Scheduling algorithm/problem
I'm bored, and this problem just haunted me again. Back at university, I used to always wonder how they schedule exams. The ability to schedule 10k student to do exams in 2 weeks and guarantee that no student will have an exam in two consecutive periods. I'm assuming some form of heuristics be applied.
I'm bored tonight, and if you give me the right tools, I'll work on it tonight and up to the weekend
cheer开发者_StackOverflow中文版s, dassouki
EDIT 1: I guess the assumption would be that all we know is the following:
- Number of students and the courses that they're each enrolled in
- Number of exam period spots
This is a famous computer science problem (the exam scheduling problem) which is known to be NP-hard. You might not be able to solve it over a weekend.
I know this is off-topic for SO, but my university simply scheduled the exams in blocks that matched the class times. So, everyone who had a class MWF at 1:20pm was in an exam on the 15th at 1:00pm. Since you can't take two classes at the same time, it was impossible to have exam conflicts.
This is an example of a constraint satisfaction problem, which is a difficult class of problems. Some of them are in the class NP. Large commercial software packages exist for trying to solve problems like these (eg CPLEX) - and in general, they use some mathematics and lots of heuristics.
I used the tabu search during my master. The idea is not too complicated:
- start from one possible solution (anyone) and pounder the it (e.g. give -1000 points if one student has two exams at the same time)
- change that solution by just changing a few assignments and recalculate the ponderation
- if 2. is better than 1. and repeat starting with 2. as the root solution
if you're blocked, you can "visit" other solutions by making important changes to the initial solution.
It's expensive, but I've seen CPLEX used for similar types of problems.
The problem can actually be a bit more general than that. For instance, at my school, exams are scheduled by when the class is scheduled - i.e. all classes which meet at the same time normally during the semester, have an exam scheduled in a certain block of the exam week (not necessarily the same time as the regular class meeting, however). Thus, conflicts generally don't exist since students wouldn't be attending two classes in the same meeting time for obvious reasons, and thus wouldn't have two exams at the same time.
However, this means that then you still need to schedule classes so that they don't conflict. :)
When I was a senior in college, we did a final project in our AI class similar to this. We wrote a (barely) working system to schedule classes in buildings at appropriate times. Certain rules could not be violated: if the prof. needed a multimedia classroom, he got one. If it was a CS class, then it shouldn't be scheduled in the Art building. Profs shoulnd't have more than 2 hours between a class, etc.

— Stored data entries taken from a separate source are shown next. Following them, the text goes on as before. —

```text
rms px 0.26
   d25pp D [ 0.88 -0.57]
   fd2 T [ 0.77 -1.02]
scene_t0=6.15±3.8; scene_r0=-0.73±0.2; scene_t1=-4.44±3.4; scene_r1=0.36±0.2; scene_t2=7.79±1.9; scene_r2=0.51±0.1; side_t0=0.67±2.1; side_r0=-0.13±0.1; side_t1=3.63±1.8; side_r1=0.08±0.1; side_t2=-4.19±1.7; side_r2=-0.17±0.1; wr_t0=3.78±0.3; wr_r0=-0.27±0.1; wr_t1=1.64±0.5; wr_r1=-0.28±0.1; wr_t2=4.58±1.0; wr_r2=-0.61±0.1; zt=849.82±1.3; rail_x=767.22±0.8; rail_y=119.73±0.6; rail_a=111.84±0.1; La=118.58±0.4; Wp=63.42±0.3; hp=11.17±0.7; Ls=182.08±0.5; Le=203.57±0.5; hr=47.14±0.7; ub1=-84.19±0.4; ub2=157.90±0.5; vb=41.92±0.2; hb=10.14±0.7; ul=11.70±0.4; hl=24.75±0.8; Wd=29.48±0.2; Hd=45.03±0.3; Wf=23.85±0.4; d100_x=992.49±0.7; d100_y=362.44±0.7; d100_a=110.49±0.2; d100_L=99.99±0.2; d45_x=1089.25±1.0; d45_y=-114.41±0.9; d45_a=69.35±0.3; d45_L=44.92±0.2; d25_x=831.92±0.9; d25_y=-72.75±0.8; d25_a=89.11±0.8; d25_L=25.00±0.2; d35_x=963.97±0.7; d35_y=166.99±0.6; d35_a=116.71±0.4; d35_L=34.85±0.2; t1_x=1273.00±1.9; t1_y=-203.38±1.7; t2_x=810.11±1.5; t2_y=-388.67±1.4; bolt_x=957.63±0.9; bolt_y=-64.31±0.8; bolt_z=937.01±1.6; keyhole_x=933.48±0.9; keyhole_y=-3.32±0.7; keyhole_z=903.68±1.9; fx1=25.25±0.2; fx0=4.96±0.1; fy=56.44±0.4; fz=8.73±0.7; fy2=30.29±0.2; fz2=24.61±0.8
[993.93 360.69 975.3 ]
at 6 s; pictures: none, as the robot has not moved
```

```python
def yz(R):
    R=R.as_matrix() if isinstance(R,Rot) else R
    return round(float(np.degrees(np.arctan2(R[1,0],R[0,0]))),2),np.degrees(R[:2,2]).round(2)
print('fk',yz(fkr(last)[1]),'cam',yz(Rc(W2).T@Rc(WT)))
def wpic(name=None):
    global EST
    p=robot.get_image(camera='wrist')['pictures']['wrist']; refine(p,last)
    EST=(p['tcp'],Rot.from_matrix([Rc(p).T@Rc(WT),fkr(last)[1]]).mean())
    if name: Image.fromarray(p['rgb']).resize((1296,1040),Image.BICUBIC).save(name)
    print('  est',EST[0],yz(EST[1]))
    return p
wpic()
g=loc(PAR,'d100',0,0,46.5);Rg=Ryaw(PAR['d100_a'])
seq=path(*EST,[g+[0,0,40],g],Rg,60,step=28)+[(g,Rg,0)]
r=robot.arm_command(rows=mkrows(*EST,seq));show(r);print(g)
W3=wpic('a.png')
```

We used a genetic algorithm.
A few things to make the problem simpler. You can probably shrink the number of "units to schedule" down from tens of thousands to a few hundred, by looking at people who are sitting the same set of exams. If you have 300 people who all are sitting "Introduction to Computer Science" and "Maths for CS students", you can schedule all 300 as a single unit, because they will all have the same constraints and you (probably) do not want identical exams to be given in multiple slots.
Drools Planner has an exam scheduling example (called examination, see download and reference manual). The problem is specified in the ITC2007 competition track 1.
This is an application of the graph coloring problem. This problem can be represented as a graph where every vertex is a course and an edge between two vertices mean there is a common student enrolled in both courses. So this is a graph coloring problem where minimum number of time slots is equal to the minimum number of color required for coloring the vertices of the graph such way that no two adjacent vertices share the same color.